Nostr Web Client

I watched the video of nostr:npub1cev2qfuqv5s9jm5a6yvhc8ne8cdl9mh459m5g8zz759s7pw9fayqnketlq's Bitcoin-Lisp-Script talk (https://brink.dev/blog/2024/12/19/eng-call-aj-towns-bll/).

Summary:

1. Lisp a the classic alternative to Forth for embedded use, so makes sense for Bitcoin Script.

2. Iteration is definitely a super power.

3. Definitely worthy of further research.

My main concern is that it requires much more broadly-defined limits. The varops work does a very limited subset of what is needed in general, *because* we operate within a 4MB max opcode limit already. varops *only* has to extend it so that large data doesn't make things worse, and we get to ignore anything which isn't proportional to data being operated on, figuring that's already possible.

An approach with iteration has to worry about more than that, requiring a general system of CPU consumption limits. That's not impossible, but I have *not* done that.

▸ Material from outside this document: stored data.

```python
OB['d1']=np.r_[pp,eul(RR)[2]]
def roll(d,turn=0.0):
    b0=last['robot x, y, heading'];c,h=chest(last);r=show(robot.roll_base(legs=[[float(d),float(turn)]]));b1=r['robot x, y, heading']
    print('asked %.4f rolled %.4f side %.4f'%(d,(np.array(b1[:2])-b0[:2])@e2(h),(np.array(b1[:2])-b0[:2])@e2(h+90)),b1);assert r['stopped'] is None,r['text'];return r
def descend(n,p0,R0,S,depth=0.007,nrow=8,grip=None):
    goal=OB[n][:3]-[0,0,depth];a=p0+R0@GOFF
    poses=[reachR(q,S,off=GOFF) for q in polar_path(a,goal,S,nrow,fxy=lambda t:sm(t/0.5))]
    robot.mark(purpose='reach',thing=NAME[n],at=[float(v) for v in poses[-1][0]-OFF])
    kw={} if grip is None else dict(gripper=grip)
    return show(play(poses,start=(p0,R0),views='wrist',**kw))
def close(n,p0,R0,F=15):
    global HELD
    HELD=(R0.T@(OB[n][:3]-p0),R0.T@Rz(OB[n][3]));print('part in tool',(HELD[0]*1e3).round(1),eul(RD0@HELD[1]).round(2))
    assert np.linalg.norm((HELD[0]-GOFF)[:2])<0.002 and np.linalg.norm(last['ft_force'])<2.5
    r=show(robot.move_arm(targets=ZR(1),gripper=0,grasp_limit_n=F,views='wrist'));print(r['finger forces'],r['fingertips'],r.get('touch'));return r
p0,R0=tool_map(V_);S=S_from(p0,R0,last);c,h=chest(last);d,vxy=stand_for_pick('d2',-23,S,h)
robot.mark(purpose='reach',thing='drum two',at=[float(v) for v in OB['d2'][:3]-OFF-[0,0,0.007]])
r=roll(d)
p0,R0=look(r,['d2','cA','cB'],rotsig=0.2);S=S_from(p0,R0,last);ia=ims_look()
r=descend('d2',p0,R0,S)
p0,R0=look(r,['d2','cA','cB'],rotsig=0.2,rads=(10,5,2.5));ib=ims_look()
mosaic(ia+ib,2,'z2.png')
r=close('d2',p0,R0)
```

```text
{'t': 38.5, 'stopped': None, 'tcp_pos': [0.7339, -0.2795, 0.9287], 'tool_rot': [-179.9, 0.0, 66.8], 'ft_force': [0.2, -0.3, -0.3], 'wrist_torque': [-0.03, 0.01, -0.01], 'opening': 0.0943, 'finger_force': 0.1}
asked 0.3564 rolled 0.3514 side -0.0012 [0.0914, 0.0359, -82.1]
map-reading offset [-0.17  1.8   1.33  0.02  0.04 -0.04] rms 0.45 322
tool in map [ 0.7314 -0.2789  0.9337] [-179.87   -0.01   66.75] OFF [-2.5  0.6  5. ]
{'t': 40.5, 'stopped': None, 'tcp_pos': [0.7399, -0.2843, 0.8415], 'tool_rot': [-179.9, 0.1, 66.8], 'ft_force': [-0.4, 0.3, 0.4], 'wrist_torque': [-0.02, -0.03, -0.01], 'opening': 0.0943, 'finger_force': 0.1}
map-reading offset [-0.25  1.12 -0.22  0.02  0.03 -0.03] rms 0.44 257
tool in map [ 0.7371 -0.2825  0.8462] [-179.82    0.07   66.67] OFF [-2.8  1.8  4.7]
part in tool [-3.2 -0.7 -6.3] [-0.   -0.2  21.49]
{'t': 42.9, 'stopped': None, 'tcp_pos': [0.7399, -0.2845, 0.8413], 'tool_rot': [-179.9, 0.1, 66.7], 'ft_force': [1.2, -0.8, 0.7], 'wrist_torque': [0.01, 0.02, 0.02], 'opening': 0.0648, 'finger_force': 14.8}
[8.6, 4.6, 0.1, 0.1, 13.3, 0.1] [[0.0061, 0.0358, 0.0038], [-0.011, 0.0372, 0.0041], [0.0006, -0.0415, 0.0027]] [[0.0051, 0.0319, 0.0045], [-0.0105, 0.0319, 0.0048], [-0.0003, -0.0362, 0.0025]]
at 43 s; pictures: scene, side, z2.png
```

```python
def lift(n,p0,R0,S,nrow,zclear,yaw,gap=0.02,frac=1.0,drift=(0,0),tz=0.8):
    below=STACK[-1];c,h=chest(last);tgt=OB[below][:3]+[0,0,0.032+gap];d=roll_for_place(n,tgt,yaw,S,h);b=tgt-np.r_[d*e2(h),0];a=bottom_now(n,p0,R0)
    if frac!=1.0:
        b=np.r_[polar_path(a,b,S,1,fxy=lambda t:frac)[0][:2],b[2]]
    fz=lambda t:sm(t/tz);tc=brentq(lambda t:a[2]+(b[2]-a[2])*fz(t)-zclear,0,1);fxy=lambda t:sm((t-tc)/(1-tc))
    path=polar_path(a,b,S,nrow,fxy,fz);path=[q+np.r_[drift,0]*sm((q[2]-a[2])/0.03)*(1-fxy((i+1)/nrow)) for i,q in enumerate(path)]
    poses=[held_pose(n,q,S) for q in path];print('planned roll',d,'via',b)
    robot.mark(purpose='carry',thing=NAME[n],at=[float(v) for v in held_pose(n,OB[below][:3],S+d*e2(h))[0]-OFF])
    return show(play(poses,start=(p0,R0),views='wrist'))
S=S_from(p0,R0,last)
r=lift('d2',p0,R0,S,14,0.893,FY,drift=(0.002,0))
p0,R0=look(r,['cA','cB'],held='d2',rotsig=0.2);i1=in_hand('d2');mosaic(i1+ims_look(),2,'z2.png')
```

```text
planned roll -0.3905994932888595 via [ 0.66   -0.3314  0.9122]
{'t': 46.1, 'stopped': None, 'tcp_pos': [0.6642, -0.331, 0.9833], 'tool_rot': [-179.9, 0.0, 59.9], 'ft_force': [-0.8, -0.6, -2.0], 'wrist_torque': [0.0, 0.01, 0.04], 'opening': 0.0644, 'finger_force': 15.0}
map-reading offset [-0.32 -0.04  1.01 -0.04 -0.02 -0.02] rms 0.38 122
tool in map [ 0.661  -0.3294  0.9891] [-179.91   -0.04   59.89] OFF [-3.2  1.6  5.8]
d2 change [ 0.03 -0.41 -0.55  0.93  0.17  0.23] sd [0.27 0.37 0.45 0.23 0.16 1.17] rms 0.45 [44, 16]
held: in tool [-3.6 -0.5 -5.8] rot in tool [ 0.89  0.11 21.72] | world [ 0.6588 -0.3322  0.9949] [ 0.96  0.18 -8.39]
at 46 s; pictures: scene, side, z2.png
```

For example, OP_DUP3 of three empty stack operations costs 0 varops. If you could do billions of these, this assumption that we can ignore those stack operations would be invalid.

The good news is that I am tending into that area with my OP_MULTI proposal. Prior to this, nothing operates on more than 3 stack entries, so ignore the overhead of stack operations (OP_ROLL is the exception, but in practice it's really fast, and still limited to moving 998 entries). With OP_MULTI, this needs to be taken into account, and if it can cause significant time to be spent on stack operations, the varops model will have to be extended. However, OP_MULTI is still very much limited to the stack size. To be fair, I'm considering increasing that from 1000 to 32768, because it's reasonable to have almost that many outputs (P2WPKH), so I might be forced to extend the varops model to cost that appropriately.

Now I need to go read AJ's Python code, since I have other questions about the exact nature of these limits (does space include overhead? 0 byte allocations are not free!).

So, if you're interested in extending script, I believe you should fairly consider this. I would like it to advance to a proper BIP, of course, so we could get more of an apples-to-apples comparison, and that's a lot of work!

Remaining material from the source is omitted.